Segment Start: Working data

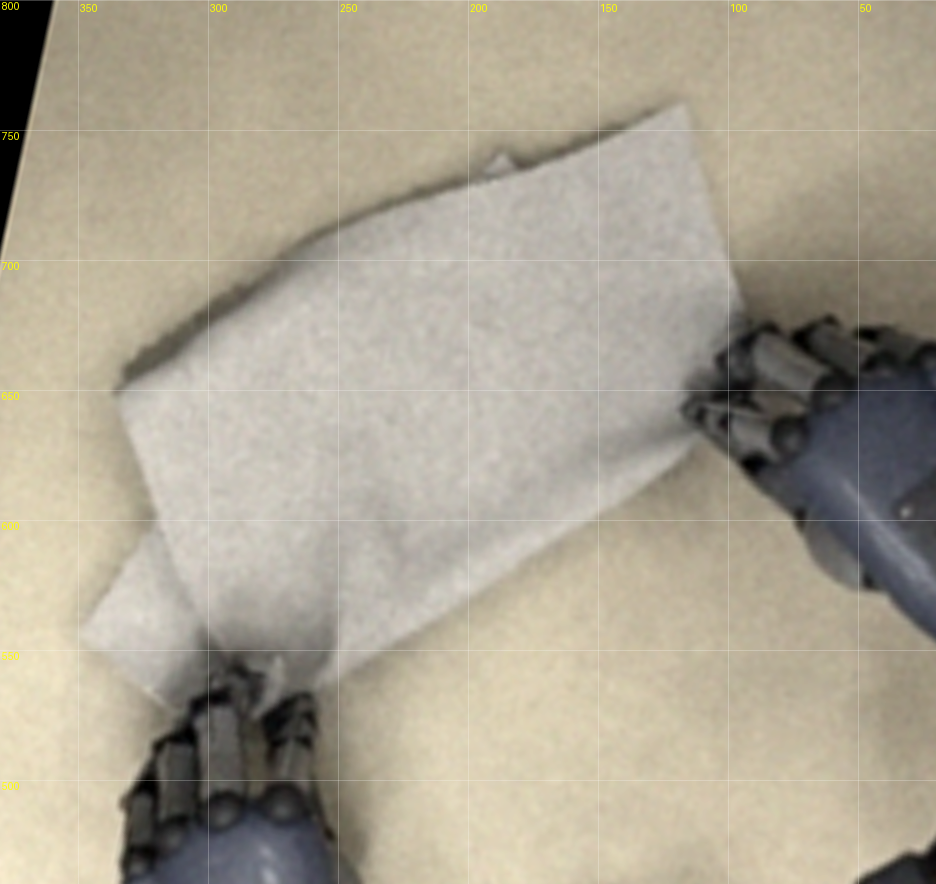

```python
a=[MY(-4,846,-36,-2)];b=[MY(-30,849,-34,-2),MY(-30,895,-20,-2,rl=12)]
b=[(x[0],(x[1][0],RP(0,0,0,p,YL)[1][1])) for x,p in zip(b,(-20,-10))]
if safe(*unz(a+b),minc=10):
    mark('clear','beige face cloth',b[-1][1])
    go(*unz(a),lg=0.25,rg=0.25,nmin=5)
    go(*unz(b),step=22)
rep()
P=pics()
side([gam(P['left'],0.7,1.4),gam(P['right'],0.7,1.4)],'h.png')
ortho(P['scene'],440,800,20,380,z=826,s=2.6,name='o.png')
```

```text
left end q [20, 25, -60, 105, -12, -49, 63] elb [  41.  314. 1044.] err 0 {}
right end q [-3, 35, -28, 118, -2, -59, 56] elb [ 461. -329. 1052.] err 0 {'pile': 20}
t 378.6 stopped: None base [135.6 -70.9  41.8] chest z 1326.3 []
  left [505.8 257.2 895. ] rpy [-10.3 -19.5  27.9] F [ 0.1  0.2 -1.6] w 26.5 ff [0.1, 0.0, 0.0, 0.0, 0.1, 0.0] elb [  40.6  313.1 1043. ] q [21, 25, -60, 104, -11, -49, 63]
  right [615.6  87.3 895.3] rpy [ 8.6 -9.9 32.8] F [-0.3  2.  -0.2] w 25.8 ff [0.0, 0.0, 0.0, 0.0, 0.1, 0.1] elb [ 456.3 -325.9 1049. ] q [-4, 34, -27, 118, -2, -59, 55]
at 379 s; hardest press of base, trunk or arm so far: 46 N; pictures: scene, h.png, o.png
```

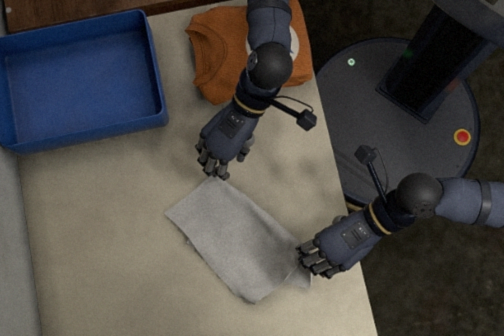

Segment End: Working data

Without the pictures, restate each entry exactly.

```python
a=[MY(-4,846,-36,-2)];b=[MY(-30,849,-34,-2),MY(-30,895,-20,-2,rl=12)]
b=[(x[0],(x[1][0],RP(0,0,0,p,YL)[1][1])) for x,p in zip(b,(-20,-10))]
if safe(*unz(a+b),minc=10):
    mark('clear','beige face cloth',b[-1][1])
    go(*unz(a),lg=0.25,rg=0.25,nmin=5)
    go(*unz(b),step=22)
rep()
P=pics()
side([gam(P['left'],0.7,1.4),gam(P['right'],0.7,1.4)],'h.png')
ortho(P['scene'],440,800,20,380,z=826,s=2.6,name='o.png')
```

```text
left end q [20, 25, -60, 105, -12, -49, 63] elb [  41.  314. 1044.] err 0 {}
right end q [-3, 35, -28, 118, -2, -59, 56] elb [ 461. -329. 1052.] err 0 {'pile': 20}
t 378.6 stopped: None base [135.6 -70.9  41.8] chest z 1326.3 []
  left [505.8 257.2 895. ] rpy [-10.3 -19.5  27.9] F [ 0.1  0.2 -1.6] w 26.5 ff [0.1, 0.0, 0.0, 0.0, 0.1, 0.0] elb [  40.6  313.1 1043. ] q [21, 25, -60, 104, -11, -49, 63]
  right [615.6  87.3 895.3] rpy [ 8.6 -9.9 32.8] F [-0.3  2.  -0.2] w 25.8 ff [0.0, 0.0, 0.0, 0.0, 0.1, 0.1] elb [ 456.3 -325.9 1049. ] q [-4, 34, -27, 118, -2, -59, 55]
at 379 s; hardest press of base, trunk or arm so far: 46 N; pictures: scene, h.png, o.png
```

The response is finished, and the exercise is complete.